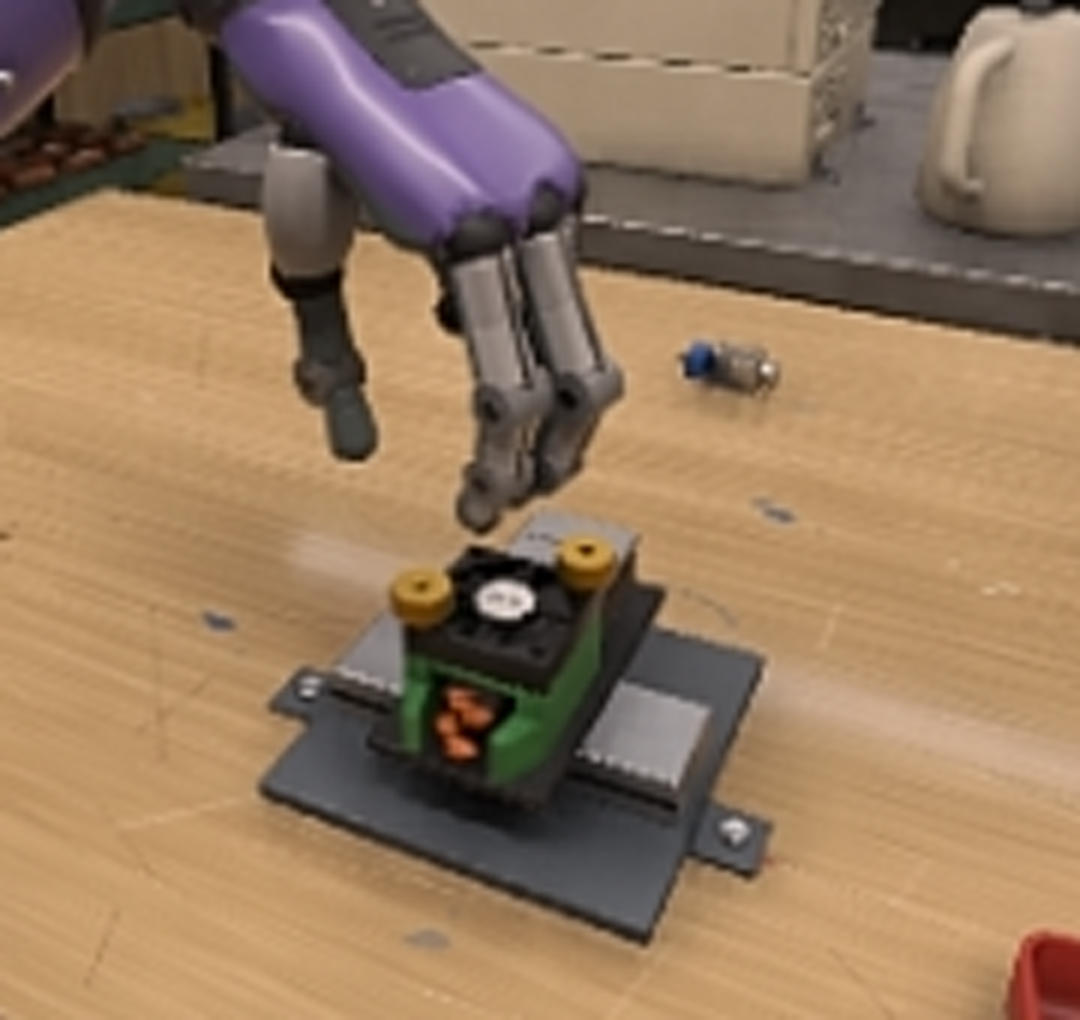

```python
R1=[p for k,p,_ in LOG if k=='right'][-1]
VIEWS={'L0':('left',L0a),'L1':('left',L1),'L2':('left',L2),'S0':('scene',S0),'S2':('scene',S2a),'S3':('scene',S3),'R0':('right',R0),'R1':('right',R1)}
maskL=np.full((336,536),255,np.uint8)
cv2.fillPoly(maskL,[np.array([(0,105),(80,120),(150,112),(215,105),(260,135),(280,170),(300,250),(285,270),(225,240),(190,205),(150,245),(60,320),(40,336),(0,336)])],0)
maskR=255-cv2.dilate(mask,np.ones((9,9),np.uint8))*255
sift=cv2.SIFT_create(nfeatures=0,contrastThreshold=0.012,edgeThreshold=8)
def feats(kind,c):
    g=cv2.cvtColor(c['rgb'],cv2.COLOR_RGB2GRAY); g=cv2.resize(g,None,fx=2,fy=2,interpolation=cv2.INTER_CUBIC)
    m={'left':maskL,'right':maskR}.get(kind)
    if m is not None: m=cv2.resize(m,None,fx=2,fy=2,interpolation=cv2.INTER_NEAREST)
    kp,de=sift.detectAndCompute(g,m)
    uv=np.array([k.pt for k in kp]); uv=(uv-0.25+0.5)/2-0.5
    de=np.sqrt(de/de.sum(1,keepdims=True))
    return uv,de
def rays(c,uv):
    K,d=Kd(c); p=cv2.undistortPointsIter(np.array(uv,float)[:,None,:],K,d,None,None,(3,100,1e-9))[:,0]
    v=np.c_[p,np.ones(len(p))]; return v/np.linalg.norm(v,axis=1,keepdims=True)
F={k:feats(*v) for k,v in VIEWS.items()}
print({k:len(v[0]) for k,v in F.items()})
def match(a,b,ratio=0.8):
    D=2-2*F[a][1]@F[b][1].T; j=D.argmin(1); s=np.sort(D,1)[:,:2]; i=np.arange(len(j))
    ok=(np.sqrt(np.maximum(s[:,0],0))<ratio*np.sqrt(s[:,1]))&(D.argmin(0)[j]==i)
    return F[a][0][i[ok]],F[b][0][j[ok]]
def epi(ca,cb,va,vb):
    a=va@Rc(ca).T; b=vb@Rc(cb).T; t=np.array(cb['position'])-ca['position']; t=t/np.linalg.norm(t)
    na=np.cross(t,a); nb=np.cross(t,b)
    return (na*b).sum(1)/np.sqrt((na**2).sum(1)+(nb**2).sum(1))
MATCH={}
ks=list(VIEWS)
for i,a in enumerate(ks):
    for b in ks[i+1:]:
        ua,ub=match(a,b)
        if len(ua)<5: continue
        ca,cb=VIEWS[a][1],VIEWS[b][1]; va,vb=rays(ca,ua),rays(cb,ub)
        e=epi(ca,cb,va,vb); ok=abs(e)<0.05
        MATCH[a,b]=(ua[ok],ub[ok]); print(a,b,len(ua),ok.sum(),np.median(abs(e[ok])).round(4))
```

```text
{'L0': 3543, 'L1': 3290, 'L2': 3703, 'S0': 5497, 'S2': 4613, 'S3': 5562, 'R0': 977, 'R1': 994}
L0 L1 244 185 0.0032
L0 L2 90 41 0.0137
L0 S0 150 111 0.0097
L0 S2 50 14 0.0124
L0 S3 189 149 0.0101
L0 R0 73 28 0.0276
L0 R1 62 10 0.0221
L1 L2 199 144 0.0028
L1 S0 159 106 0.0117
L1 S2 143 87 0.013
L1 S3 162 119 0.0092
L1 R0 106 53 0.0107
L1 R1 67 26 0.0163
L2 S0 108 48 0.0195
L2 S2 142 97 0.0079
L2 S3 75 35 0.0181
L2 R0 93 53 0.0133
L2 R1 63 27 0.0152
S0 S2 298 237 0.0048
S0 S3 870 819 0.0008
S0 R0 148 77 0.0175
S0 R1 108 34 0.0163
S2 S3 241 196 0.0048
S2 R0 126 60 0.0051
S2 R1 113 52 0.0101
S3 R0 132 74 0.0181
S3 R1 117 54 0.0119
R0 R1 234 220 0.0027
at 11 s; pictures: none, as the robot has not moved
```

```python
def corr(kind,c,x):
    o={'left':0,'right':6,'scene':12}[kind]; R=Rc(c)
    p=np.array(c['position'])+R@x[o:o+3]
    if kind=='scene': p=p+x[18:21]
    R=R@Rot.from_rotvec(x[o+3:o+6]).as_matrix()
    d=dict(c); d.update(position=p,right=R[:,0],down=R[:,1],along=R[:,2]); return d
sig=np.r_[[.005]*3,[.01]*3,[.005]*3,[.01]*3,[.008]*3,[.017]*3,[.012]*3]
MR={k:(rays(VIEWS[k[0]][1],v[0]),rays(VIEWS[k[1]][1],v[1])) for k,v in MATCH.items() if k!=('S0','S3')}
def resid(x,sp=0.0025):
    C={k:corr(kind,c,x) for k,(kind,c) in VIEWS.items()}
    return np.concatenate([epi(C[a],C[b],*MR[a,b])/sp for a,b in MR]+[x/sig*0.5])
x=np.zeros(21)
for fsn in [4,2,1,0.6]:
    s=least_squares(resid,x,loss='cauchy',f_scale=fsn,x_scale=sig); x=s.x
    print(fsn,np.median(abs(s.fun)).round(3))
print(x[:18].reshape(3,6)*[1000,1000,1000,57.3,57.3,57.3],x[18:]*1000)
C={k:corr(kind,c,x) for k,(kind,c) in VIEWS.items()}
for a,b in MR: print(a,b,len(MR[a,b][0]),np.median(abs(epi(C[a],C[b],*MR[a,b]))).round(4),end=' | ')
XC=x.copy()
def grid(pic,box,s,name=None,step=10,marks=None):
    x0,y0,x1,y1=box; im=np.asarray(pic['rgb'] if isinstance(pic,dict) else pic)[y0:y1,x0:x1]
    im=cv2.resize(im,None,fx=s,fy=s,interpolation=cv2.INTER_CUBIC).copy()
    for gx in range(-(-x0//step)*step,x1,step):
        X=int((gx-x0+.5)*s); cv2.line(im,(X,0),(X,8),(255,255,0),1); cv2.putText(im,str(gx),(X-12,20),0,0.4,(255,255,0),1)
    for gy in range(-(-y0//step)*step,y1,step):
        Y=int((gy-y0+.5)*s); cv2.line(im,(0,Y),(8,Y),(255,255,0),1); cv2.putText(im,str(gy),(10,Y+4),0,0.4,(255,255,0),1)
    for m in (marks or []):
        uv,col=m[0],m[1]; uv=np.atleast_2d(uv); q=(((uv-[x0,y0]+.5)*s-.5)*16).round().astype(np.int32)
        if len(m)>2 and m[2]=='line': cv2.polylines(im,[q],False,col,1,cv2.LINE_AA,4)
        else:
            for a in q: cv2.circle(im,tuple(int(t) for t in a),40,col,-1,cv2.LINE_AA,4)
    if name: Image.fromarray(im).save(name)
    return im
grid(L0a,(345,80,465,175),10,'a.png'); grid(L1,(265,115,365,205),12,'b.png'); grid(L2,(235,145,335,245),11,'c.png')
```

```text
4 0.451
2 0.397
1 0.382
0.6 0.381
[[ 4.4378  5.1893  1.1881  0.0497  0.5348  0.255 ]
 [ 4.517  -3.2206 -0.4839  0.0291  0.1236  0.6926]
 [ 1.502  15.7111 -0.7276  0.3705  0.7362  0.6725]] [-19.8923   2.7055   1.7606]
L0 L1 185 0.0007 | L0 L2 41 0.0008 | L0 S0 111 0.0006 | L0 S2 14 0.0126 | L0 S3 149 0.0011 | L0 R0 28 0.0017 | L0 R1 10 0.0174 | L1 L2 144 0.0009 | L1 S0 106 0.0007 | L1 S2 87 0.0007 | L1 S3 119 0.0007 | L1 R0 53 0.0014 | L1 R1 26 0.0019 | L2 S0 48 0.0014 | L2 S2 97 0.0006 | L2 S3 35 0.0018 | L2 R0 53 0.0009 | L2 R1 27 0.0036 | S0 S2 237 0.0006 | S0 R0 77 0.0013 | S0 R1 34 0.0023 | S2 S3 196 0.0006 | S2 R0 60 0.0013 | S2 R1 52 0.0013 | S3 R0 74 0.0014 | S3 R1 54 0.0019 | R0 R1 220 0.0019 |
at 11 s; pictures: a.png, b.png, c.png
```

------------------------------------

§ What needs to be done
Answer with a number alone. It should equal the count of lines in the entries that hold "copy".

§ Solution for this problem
2